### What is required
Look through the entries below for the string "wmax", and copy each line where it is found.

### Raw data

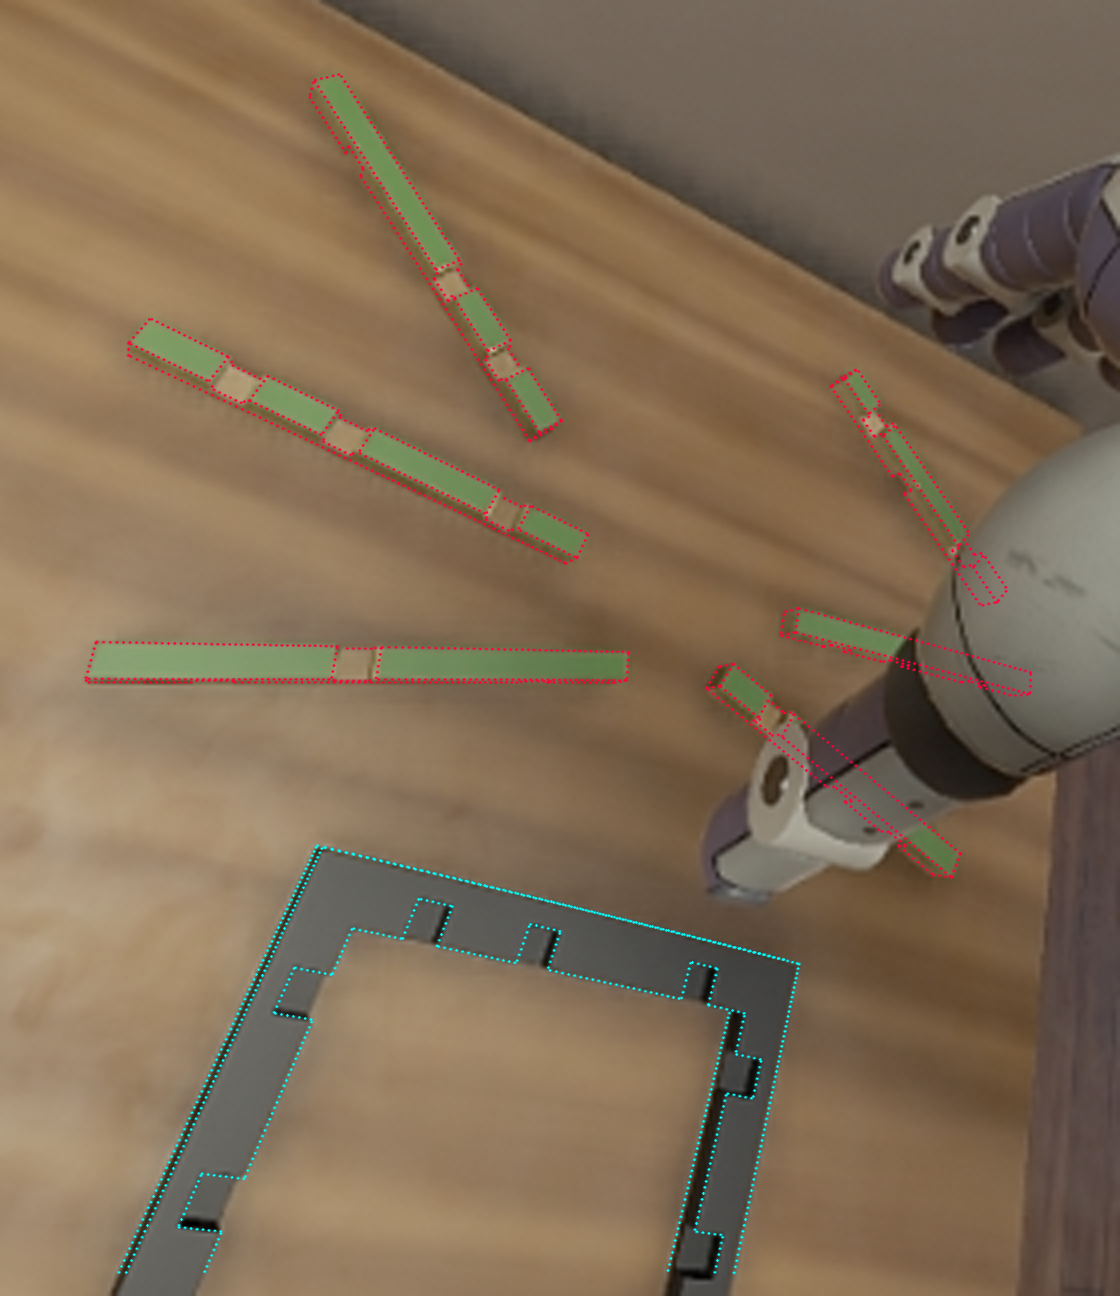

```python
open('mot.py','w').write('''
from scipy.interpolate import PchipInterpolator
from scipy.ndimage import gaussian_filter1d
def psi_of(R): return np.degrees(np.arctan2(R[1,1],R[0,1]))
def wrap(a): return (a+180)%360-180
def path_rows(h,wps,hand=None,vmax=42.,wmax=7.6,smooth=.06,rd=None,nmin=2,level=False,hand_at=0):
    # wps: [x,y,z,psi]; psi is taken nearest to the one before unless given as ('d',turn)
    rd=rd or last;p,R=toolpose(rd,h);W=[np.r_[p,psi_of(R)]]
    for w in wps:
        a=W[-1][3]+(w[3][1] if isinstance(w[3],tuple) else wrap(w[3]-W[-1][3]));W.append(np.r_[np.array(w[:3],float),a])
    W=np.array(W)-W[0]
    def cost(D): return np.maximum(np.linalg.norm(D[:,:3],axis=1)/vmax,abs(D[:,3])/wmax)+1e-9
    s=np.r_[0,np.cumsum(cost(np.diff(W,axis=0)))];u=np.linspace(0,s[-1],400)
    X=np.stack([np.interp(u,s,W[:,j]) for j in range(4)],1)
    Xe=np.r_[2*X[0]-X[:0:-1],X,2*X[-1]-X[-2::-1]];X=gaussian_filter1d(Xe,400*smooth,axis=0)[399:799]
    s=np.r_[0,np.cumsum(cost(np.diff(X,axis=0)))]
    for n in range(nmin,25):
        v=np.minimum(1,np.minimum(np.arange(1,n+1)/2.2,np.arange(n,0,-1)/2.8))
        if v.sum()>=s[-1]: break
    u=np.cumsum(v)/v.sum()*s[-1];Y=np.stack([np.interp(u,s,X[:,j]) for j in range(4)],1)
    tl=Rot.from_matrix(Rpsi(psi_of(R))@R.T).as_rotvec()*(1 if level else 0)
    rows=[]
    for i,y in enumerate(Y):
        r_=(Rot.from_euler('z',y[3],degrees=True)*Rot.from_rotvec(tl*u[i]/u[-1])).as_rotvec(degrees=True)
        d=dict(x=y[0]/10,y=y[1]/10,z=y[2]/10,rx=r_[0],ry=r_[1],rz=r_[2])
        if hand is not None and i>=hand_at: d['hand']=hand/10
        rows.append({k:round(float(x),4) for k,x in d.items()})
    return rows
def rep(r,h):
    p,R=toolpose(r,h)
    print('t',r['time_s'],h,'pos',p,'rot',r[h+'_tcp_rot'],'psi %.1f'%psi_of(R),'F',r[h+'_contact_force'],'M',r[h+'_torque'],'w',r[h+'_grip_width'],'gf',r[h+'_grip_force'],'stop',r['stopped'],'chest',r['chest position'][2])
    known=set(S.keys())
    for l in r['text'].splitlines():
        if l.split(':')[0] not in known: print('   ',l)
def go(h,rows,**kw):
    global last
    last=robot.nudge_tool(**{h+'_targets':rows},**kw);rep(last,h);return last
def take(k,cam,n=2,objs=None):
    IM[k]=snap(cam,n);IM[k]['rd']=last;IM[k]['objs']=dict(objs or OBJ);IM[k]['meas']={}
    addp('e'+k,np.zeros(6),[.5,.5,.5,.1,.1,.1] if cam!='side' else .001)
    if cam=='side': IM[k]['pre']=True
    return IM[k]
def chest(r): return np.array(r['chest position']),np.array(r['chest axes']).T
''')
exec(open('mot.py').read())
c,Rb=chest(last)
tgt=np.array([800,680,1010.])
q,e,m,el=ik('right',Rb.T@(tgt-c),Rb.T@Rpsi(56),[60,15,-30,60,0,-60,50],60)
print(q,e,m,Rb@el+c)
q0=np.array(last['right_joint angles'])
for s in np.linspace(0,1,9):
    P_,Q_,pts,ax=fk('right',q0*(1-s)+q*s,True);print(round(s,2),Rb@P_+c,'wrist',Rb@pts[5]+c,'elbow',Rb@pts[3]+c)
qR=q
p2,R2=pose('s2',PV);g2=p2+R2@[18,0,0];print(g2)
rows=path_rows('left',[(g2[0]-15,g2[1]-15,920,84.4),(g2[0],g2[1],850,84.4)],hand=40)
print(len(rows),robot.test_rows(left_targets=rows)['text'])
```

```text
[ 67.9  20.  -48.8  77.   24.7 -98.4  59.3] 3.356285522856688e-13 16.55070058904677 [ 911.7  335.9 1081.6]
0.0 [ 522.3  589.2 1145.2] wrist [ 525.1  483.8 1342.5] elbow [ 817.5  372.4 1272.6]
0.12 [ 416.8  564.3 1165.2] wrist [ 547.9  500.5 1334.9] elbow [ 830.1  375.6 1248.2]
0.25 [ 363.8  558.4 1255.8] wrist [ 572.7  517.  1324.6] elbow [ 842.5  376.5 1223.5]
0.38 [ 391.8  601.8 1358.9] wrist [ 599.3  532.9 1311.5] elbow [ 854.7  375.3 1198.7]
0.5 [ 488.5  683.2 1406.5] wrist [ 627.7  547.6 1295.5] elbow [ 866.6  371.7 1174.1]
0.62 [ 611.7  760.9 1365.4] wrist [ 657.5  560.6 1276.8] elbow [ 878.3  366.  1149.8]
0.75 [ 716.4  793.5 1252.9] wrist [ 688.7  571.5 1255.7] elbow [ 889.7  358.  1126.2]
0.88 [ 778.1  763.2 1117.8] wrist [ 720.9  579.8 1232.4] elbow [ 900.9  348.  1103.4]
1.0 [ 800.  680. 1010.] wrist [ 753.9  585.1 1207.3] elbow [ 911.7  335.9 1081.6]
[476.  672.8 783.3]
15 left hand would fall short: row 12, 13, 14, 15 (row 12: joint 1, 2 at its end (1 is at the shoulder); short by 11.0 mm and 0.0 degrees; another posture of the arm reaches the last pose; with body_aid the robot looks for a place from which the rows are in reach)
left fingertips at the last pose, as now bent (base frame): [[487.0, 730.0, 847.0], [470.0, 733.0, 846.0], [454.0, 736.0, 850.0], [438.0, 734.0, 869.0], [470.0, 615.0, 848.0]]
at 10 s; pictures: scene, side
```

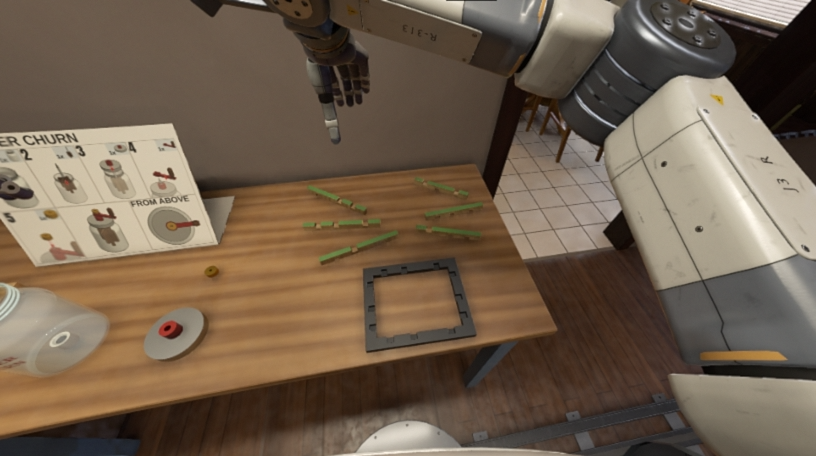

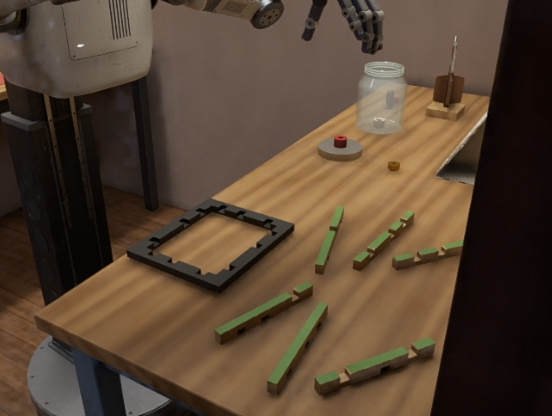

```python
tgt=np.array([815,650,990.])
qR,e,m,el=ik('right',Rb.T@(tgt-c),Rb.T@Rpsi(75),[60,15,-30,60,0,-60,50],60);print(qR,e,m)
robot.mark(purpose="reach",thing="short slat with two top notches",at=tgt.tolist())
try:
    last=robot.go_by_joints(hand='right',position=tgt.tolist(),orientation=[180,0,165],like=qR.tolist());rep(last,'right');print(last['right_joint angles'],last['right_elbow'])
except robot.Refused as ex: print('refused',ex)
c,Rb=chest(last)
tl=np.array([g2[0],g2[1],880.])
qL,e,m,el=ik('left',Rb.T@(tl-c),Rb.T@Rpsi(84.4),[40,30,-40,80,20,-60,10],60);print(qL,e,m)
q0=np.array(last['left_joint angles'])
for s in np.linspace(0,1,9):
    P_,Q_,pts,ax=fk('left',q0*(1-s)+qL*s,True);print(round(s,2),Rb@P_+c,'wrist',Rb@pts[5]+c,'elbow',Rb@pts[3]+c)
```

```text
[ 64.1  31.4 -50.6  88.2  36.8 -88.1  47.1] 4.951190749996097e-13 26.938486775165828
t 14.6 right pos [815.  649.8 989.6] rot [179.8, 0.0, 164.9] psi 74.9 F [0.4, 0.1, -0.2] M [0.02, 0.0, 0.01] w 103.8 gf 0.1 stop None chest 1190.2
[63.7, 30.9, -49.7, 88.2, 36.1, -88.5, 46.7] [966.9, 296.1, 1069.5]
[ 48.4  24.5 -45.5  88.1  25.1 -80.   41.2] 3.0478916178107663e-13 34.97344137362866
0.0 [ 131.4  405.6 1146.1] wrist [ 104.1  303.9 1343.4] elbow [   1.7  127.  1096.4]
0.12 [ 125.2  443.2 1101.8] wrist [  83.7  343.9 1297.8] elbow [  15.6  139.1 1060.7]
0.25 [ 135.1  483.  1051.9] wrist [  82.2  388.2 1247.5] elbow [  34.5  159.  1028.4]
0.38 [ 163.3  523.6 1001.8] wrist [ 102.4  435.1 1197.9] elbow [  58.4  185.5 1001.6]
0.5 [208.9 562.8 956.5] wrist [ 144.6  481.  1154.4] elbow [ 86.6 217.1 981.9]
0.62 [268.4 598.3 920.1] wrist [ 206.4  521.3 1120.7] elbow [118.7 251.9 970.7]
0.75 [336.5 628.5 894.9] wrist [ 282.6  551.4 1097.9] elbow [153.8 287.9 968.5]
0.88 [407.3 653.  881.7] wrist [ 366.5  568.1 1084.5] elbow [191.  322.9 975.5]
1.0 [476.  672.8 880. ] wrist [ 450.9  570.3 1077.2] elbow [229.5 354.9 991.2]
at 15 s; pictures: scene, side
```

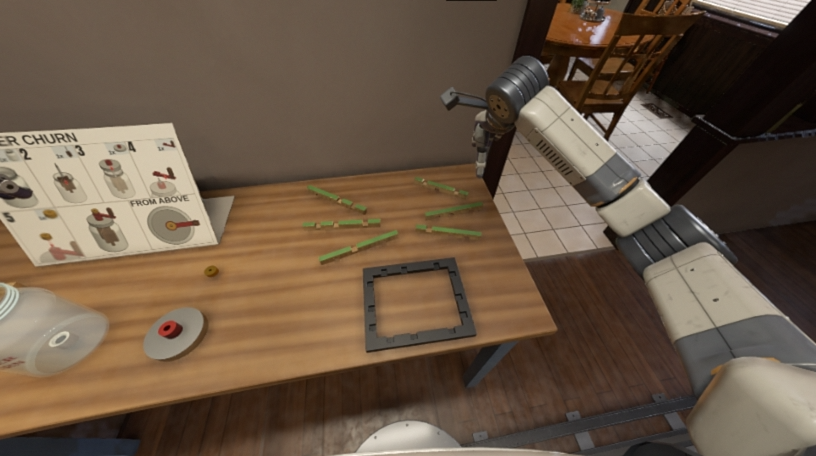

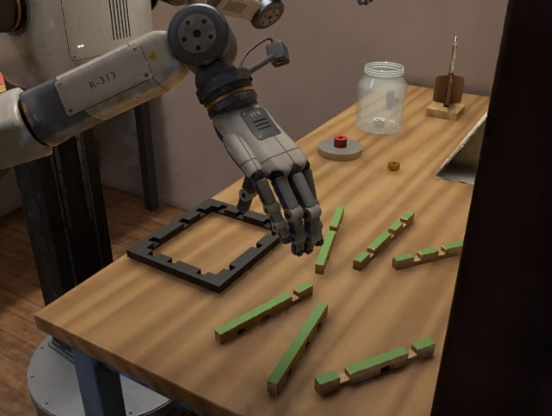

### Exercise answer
def path_rows(h,wps,hand=None,vmax=42.,wmax=7.6,smooth=.06,rd=None,nmin=2,level=False,hand_at=0):
    def cost(D): return np.maximum(np.linalg.norm(D[:,:3],axis=1)/vmax,abs(D[:,3])/wmax)+1e-9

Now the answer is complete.